What's missing is a clearly articulated end game. Not, oh, well, we would hope that the regime falls and we believe that it happens. No, let's clearly articulate. This is the strategy here is the end game, and this is how we're going to measure it and this is how we're going to achieve it.
So if that means stopping more tankers of oil that goes to Cuba, confiscating those under the embargo, sanctioning those countries that are still basically, you know, putting the thumb to, you know, thumb to the nose and saying, you know, basically, you can go where you want to go. Us, we're going to continue doing business with Cuba. That's where it has to go.
Bottom line, the Cuban government must be held accountable for the systemic failures and repression of the people.
And they do continue to repress. Because anybody who speaks out against the Cuban government, against the regime, the secret police, military forces, will break down the doors and arrest them. And they're not to be seen. Sometimes the United States is not off the hook. The US Must be honest about what its pressure can and cannot achieve.
And when it details what can be achieved, then how are we going to put forth that more pressure?
Humanitarian reality must be factored into every decision because the people are the ones suffering.
We cannot dismiss the humanitarian reality of the Cuban people.
This is not to be weaponized.
Unfortunately, this regime will weaponize their suffering and make it more so.
They have been putting the people through suffering for decades, but they'll tout that out. They'll show the suffering all the while still diverting all the income they can to their own personal gain.
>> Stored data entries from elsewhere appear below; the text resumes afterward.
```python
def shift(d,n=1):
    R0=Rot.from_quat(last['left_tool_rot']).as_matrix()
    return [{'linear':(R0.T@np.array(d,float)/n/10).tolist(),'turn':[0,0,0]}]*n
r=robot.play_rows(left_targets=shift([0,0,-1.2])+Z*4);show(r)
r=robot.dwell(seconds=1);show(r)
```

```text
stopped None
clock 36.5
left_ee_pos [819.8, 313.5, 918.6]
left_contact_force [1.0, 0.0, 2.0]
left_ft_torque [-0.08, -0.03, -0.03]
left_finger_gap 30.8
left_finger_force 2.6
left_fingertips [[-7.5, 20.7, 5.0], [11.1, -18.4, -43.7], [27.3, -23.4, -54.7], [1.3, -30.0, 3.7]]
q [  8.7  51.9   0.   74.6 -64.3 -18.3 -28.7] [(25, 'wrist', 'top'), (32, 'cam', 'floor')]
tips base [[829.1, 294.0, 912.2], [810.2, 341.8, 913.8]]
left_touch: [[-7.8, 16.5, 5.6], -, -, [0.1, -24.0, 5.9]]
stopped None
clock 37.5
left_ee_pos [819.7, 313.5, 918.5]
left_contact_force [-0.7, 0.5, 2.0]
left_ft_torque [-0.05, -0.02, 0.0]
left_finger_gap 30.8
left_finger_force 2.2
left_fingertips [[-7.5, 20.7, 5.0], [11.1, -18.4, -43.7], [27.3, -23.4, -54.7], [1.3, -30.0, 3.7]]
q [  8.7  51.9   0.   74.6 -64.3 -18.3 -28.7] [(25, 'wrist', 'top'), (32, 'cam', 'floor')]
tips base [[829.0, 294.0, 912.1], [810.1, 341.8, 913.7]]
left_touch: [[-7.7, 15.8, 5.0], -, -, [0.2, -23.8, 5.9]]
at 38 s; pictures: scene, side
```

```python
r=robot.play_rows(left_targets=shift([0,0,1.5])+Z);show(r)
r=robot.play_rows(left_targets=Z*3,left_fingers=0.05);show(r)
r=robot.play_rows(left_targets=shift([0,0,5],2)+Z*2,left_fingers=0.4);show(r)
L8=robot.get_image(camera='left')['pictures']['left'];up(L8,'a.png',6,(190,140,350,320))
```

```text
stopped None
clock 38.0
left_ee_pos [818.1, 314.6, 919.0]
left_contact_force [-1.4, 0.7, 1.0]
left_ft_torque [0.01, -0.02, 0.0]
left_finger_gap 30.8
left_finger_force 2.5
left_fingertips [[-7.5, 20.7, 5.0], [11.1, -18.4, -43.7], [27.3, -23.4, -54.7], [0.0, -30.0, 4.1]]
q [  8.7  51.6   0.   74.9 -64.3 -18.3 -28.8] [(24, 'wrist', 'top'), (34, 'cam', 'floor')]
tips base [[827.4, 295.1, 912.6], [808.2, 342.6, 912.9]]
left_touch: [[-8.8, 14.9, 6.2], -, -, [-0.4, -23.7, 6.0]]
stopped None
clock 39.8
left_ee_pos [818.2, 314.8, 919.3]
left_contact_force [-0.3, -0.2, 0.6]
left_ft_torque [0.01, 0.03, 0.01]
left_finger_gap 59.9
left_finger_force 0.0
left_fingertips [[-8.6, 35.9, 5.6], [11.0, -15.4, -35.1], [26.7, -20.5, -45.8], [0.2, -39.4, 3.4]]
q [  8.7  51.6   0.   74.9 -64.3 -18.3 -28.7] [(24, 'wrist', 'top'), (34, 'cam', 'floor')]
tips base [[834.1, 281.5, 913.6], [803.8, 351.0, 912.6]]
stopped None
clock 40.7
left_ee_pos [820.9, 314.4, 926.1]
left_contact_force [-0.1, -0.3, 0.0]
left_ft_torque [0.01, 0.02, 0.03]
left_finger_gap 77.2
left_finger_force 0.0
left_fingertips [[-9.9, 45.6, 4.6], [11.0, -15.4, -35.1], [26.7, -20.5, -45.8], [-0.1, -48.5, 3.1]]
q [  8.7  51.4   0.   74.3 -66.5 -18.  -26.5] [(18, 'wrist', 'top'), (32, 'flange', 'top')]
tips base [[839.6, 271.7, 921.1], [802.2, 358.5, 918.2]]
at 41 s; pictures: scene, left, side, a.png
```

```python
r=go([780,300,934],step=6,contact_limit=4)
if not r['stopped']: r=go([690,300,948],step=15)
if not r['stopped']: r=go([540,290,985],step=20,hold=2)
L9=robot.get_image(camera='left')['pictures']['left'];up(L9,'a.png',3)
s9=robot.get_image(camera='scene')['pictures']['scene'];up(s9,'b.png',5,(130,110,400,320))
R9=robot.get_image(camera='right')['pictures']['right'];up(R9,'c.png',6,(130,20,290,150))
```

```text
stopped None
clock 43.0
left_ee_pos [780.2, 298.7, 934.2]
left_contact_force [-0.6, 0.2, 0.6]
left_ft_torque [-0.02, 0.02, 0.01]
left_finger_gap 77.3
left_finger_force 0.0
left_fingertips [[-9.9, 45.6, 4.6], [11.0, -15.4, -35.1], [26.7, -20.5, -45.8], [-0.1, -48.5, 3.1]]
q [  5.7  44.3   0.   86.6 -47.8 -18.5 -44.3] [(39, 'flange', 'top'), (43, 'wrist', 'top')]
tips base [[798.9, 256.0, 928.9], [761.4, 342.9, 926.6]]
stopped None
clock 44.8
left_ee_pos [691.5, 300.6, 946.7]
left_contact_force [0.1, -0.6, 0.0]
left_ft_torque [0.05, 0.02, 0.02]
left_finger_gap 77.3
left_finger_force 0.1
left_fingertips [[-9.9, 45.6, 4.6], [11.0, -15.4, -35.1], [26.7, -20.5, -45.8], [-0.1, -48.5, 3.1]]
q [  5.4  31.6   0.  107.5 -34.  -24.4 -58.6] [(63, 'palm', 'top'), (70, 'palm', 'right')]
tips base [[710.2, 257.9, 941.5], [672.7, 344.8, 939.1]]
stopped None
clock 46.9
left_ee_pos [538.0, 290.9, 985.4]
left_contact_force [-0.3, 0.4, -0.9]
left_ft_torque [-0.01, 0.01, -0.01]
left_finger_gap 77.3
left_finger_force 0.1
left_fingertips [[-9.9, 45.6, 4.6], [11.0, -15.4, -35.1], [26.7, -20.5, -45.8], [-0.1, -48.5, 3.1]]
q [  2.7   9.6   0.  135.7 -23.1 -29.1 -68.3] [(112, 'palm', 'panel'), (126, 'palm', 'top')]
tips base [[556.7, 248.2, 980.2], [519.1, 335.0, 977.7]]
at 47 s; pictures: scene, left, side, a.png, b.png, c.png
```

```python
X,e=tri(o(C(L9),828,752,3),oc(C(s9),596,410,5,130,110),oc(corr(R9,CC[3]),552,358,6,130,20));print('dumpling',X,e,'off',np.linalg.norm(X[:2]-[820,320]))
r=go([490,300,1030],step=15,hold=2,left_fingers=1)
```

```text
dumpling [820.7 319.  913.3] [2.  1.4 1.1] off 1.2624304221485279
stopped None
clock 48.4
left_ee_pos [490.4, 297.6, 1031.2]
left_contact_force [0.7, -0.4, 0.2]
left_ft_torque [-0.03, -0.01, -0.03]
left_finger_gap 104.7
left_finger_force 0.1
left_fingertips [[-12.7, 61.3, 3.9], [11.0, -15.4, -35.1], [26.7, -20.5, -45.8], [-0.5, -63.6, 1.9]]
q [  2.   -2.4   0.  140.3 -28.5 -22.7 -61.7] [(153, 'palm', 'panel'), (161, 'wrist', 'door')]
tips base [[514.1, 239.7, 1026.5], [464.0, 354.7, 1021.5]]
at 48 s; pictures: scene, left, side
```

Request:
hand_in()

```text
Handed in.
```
Real leadership isn't loud, it is precise.
And my hope is, under Secretary of State Rubio, we will see that precision, real diplomacy, doesn't mean backing down either.
It means knowing where pressure produces results and where it simply produces pain.
And the pain isn't being felt by those in power in Cuba, those mafia heads, the regime.
The pain is felt by the people.
So tonight's conversation about Cuba isn't about nostalgia. It's not raggling in regaling, excuse me, in the stories that my parents would tell me or the books that I read of pre revolution times.
Tonight's conversation isn't about ideology either.
It's not about the rights and wrongs of democracy versus communism versus socialism or totalitarianism, regimes like those of Cuba.
And it isn't about choosing sides in a moral debate that ignores reality, which we are seeing so much on social media and also mainstream.
It's about policy that works.
The United States has clear and legal authority.
The United States has legitimate national security reasons to sanction the Cuban government.
The authority is grounded in law, reinforced by decades of bipartisan policy and justified by Havana's alignment with the hostile actors and its repression of its own people.
But sanctions are not a moral position. They are a strategic tool. And that tool that causes widespread civilian suffering without producing reform must be re examined, not abandoned, but redefined.
Cuba's energy crisis did not begin with US pressure. The blackouts were already lasting up to 15 hour days, even when Venezuelan oil was still arriving.
That tells us something important. The crisis is structural, systemic and longstanding.
Pressure alone does not fix a broken system. And humanitarian concern alone does not change the political behavior.
The path forward requires precision, strategy, targeted pressure, clear benchmarks and safeguards for those that are most affected that prevent civilian collapse while maintaining leverage over the regime. This is not weakness. It is strategy. And strategy matters. Because when policy fails, it's not governments that pay the price. It's the people.
That's the reality. And that's why we keep asking the hard questions here on we the People. I wish you all a good night. I am your host, Alina Gonzalez Dachry.